MR. JUSTICE MINTON delivered the opinion of the Court.
Petitioner was convicted of voluntary manslaughter for the fatal shooting of an eighteen-year-old woman in an altercation growing out of a business transaction. A second woman was wounded in the affray. At his trial, petitioner claimed that he killed the deceased in self-defense. The jury obviously did not believe him or it would not have found him guilty of voluntary manslaughter. He appealed to the Court of Appeals of Georgia which affirmed the conviction of July 12, 1950. Stembridge v. State, 82 Ga. App. 214, 60 S. E. 2d 491. Certiorari to the Supreme Court of Georgia was denied.
Petitioner thereafter filed in the trial court what he called an "Extraordinary Motion for New Trial." This motion alleged that after the appellate proceedings above mentioned, petitioner for the first time, to wit, September, 1950, discovered new evidence which, had he known of and been able to use, would have resulted in his acquittal.
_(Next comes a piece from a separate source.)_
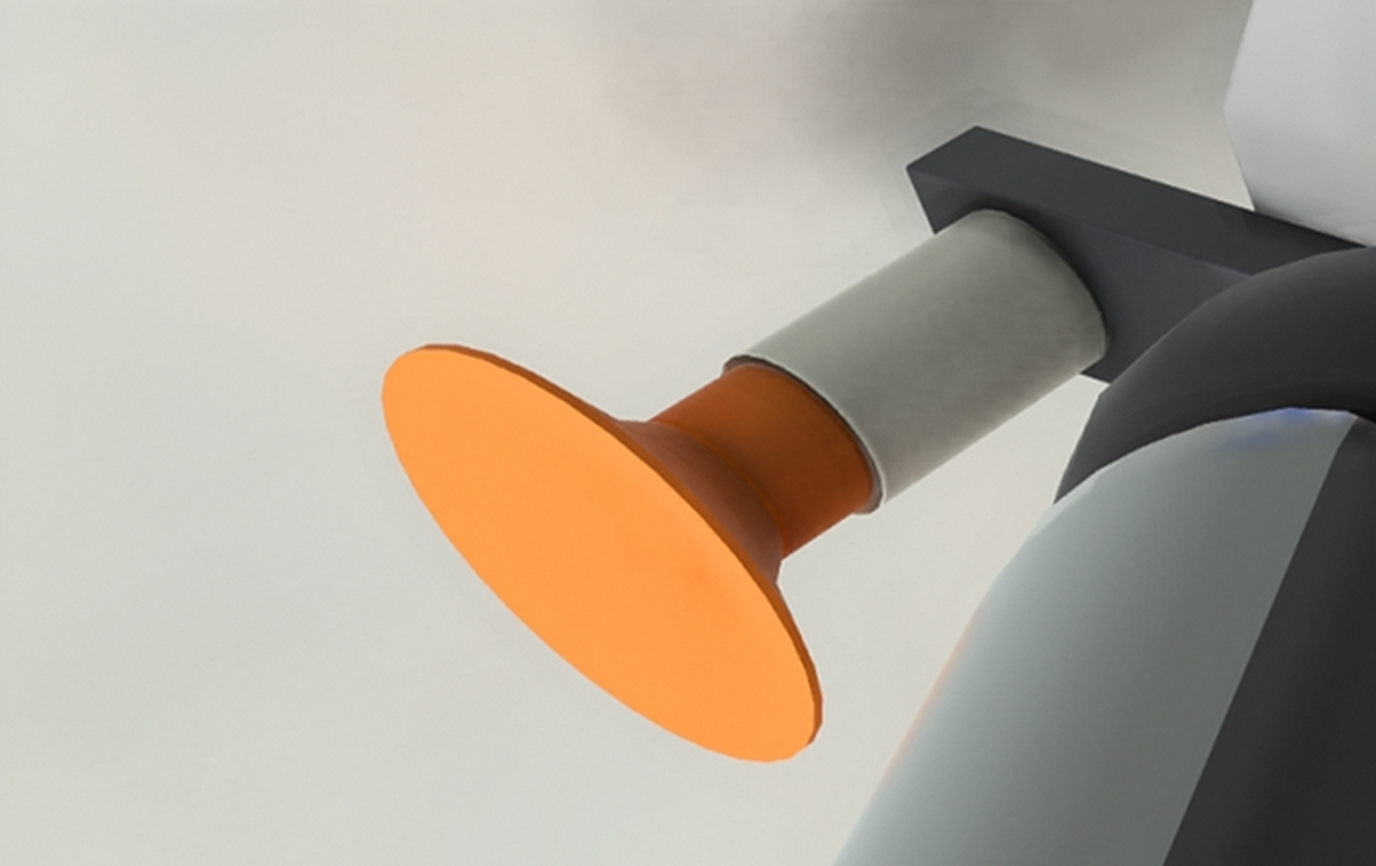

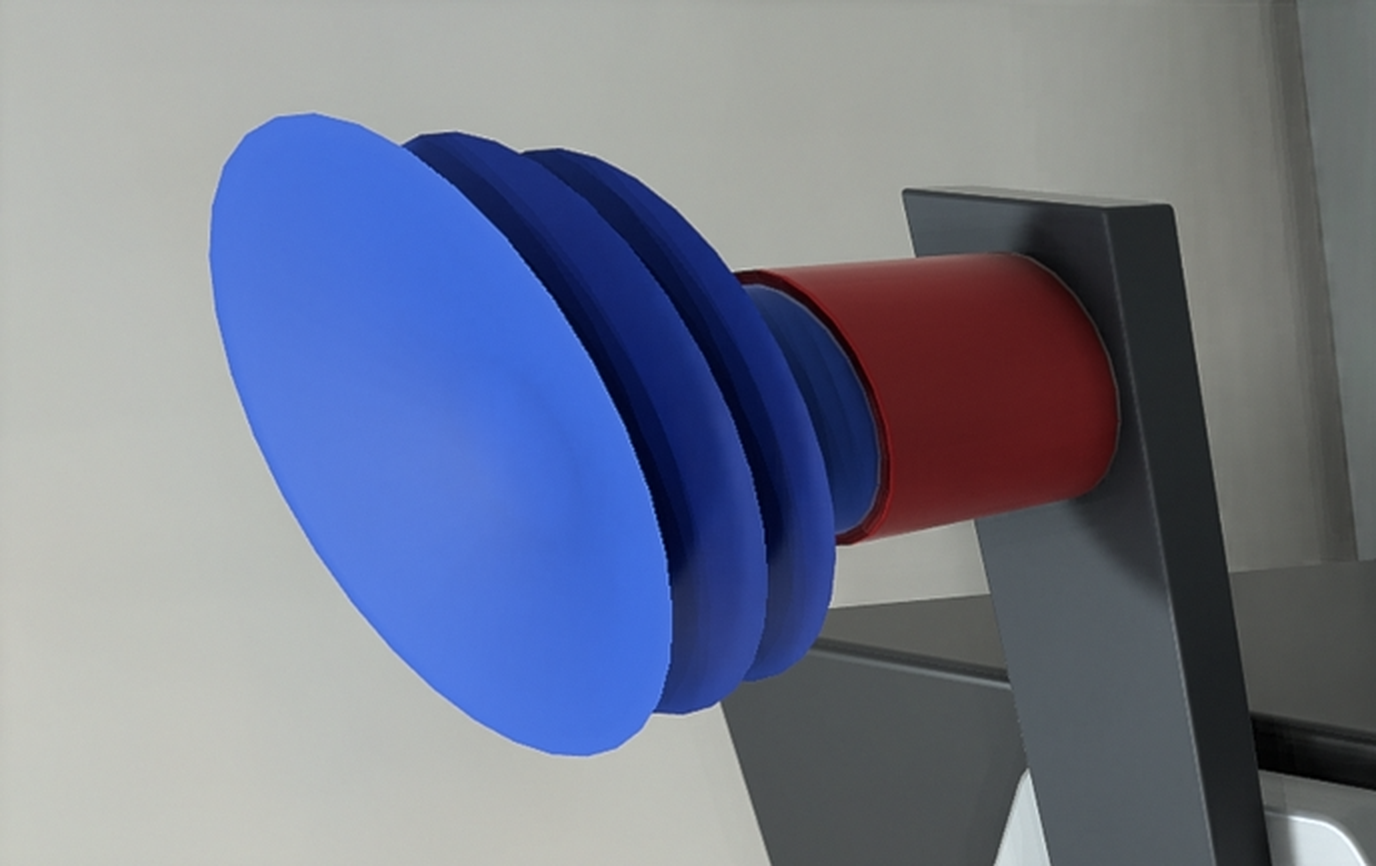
He supported the motion with affidavits of ten of the jurors in the case stating that had this evidence been before them, they "would have never agreed to any verdict except one of not guilty . . . ."
The newly discovered evidence consisted of a conflict between a written statement made by Mrs. Mary Harrison, [343 U.S. 541, 543] the other woman who was shot in the affray, and her testimony at the trial. Petitioner could not contend that he was unaware of the existence of this statement because the police investigator who recorded it was cross-examined at length about the statement and its contents by petitioner's counsel at the trial. Petitioner claims only that he did not know of the conflict between the statement and Mrs. Harrison's testimony at the trial until after the trial was over. The statement was made by Mrs. Harrison in the hospital, shortly after she was shot. It is not sworn to. At least, there is no jurat exhibited as a part thereof. This statement, often referred to as a dying declaration, and the copy thereof remained at all times in the hands of the police. Since Mrs. Harrison did not die, the State could not use the statement as a dying declaration. Ga. Code, 38-307 (1933).
The motion alleges that at petitioner's trial, Mrs. Harrison testified that he "did go into the third room of the house and that he did shoot Emma Johnekin after he had already wounded her in the front of the house, and after she had seated herself on a trunk in this rear room." The house where the shooting occurred consisted of three rooms, in line from front to rear, and a kitchen. The statement made by Mrs. Harrison while in the hospital, which is allegedly in conflict with her testimony, was "and Emma [deceased] never got out of the front bed room until after the men [Stembridge and Terry] had already gone."
This motion for a new trial based on newly discovered evidence was denied by the trial court. The Court of Appeals affirmed on the ground that the evidence was impeaching only and under the Georgia Code, 70-204, was not the basis for the granting of a new trial. Stembridge v. State, 84 Ga. App. 413, 415-416, 65 S. E. 2d 819, 821. This judgment was entered June 5, 1951. [343 U.S. 541, 544]
Petitioner then filed a motion for rehearing in the Court of Appeals and for the first time attempted to raise the question of his federal constitutional rights under the Fourteenth Amendment. He contended that he had been denied equal protection and due process in that the State had used Mrs. Harrison's testimony to obtain his conviction with knowledge that it was perjured. The motion for rehearing was denied July 17, 1951, in these words: "Upon consideration of the motion for a rehearing filed in this case, it is ordered that it be hereby denied." On September 12, 1951, the Supreme Court of Georgia denied certiorari without opinion. On September 17, 1951, the Court of Appeals, at petitioner's request, stayed the remittitur for ninety days to enable him to apply to this Court for certiorari.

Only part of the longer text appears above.